"The Gospel of John" is to "The Passion of the Christ" as tap water is to parboiled sacramental wine.
The British-Canadian coproduction -- a three-hour-long, word-for-word retelling of the New Testament gospel -- was released last September and had been quietly playing smaller US cities until Mel Gibson proved there was a mass audience to support (and serious money to be made from) Christian cinema. Those looking for an alternative to the ultraviolent martyrama of "Passion" stand to find "Gospel" inspirational and moving. Those seeking a great movie will still be wandering in the wilderness.
The sad truth is that director Philip Saville and writer John Goldsmith have made a picture book rather than a film, one that leans so heavily on Christopher Plummer's placid voice-over narration as to be cinematically inert. Peopled with earnest overactors and featuring a Jesus who has the benevolent, unruffled smile of a high school grief counselor, "Gospel" is as dull as the desert sands.
The intentions are honorable, though, and the approach doggedly scriptural. In the beginning is the word and the word is God; then there's John the Baptist (Scott Handy), and then there's Jesus (Henry Ian Cusick), "the lamb of God who takes away the sin of the world." The apostles gather; Andrew runs to Simon Peter, exclaiming, "We have found the Messiah!" and Plummer's voice instructs us that "This word means `Christ.' " How wonderful: a film that comes with its own footnotes.
All credit goes to "The Gospel of John" for sticking to the text and focusing on the positive side -- the sermons, the beneficence, the deepest and hardest sort of forgiveness of which most of us are still not capable. And after the bruising core sample of the Greatest Story Ever Told that is Gibson's vision, it's at least useful and at most a pleasure to get this unedited version, with every word of each lesson present and accounted for.

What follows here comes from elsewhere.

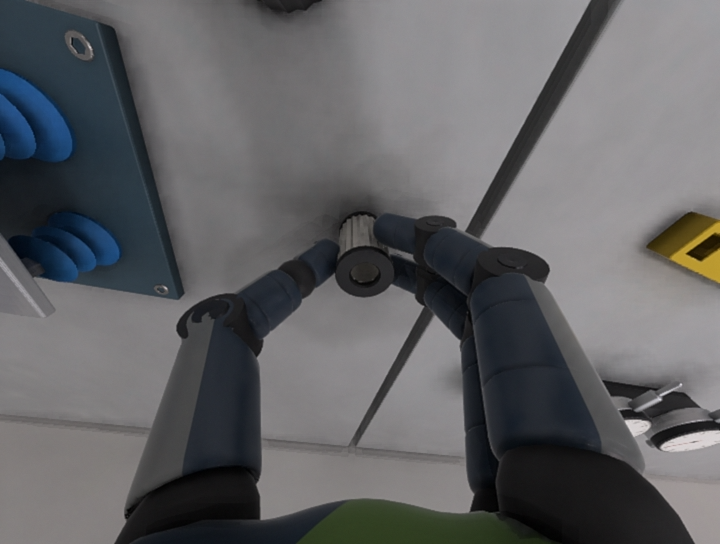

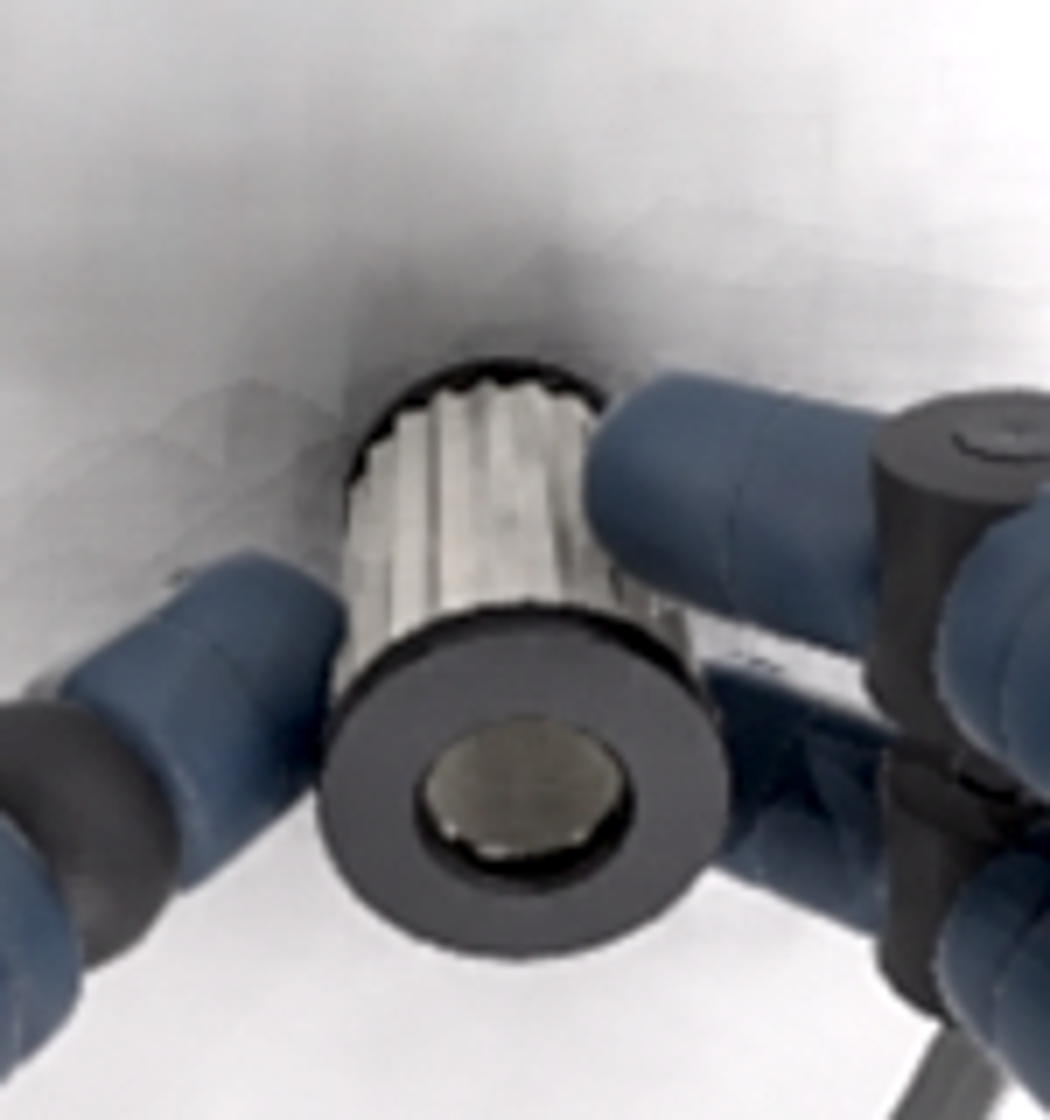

That sense of duty keeps "Gospel" a puppet show, though. The filming has the flat sheen of a telefilm, and the acting rarely rises above the community theater level. The thoughtful elegance of Jeff Danna's score is the movie's subtlest aspect; lead actor Cusick, exuding the animation of a 3-D winking-Jesus postcard, is its biggest missed opportunity.
More than in "Passion," though, you understand why the man's message was revolutionary (and still is), and also why many thought the Messiah merely had a messiah complex. You may be struck, too, by the thought that Jesus is preaching metaphor to a literalist civilization that just doesn't have the tools. "We cannot go where he will be going?" says an incredulous Pharisee, echoing the Savior. "What does he mean? Greece?" At such times, one prays for the Monty Python gang to barge through the door and announce the whole thing's a put-on.
The differences with "The Passion of the Christ" are instructive, though. "Gospel" errs on the side of gentility, showing us a mere shadow of a whip-wielding centurion and a trickle of blood on the Savior's brow, while its presentation of the crucifixion is more in line with physical probability (Jesus carries only the crossbar of the cross to Golgotha; the nails pierce his wrists rather than his hands). But the film is also more troubling than "Passion" in the unexamined anti-Semitism it takes from its source. On one level, this merely reflects bad acting: As the head Pharisee, Hippola, Richard Lintern literally twirls his mustache in the tradition of Snidely Whiplash. But where Gibson made sure to provide "good Jews" and "bad Jews," Saville gives us all bad Jews all the time. "Gospel" is so removed from ethnological reality that when one of the apostles addresses Jesus as "rabbi," Plummer has to inform us that "this word means `teacher.' "
"Gospel" gets the letter, all right, but not the spirit. "The Passion of the Christ," meanwhile, revels in an amped-up version of Jesus' death. The movie that effectively conveys the passion of the man's life remains to be made.